Quantitative research analysts (Quants) produce in-depth quantitative and econometric modeling of market anomalies to assist sell-side analysts and institutional clients with stock selection strategies. Quant-backed analysts exhibit more efficient forecasting behavior on anomaly predictors--stock recommendations and target prices issued on anomaly-longs (anomaly-shorts) are more (less) favorable. Investment value of such analysts' research is higher and their research reports are more likely to discuss implications of quantitative modeling and market anomalies.
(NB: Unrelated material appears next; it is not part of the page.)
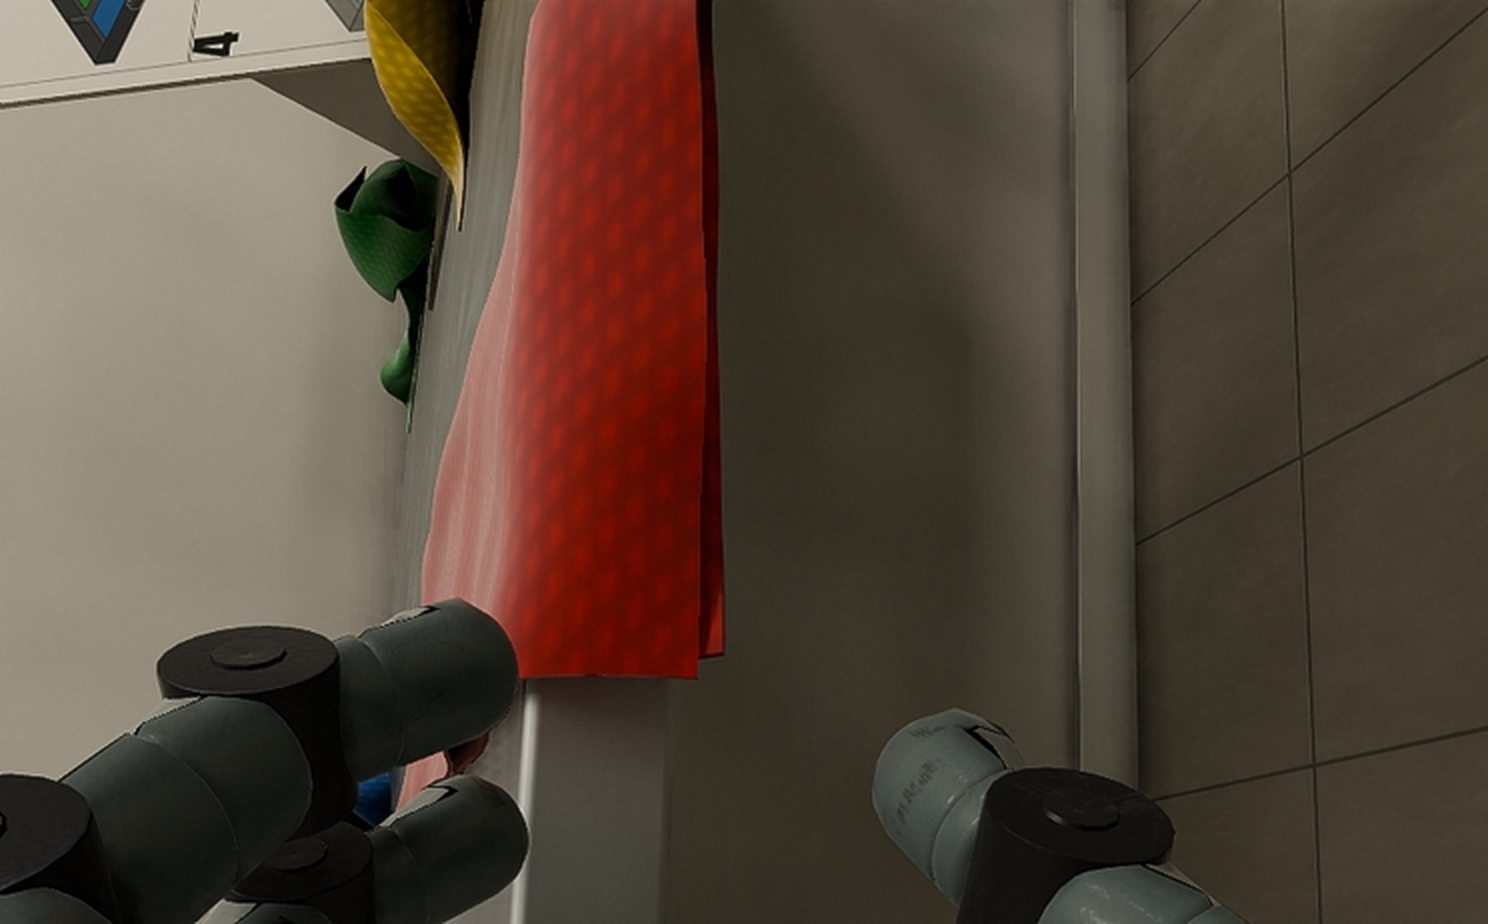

Quant research facilitates "smart money" trades of institutional clients on anomaly stocks--Quant research is associated with an increased (decreased) likelihood of purchasing underpriced (overpriced) stocks. Market participants recognize Quants--thematic reports authored by Quants generate abnormal reactions for corresponding stocks. Finally, we provide evidence consistent with quantitative research increasing market efficiency by attenuating cross-sectional predictability of anomaly based long-short strategies.

Suggested Citation

  • Birru, Justin & Gokkaya, Sinan & Liu, Xi, 2018. "Capital Market Anomalies and Quantitative Research," Working Paper Series 2018-07, Ohio State University, Charles A. Dice Center for Research in Financial Economics.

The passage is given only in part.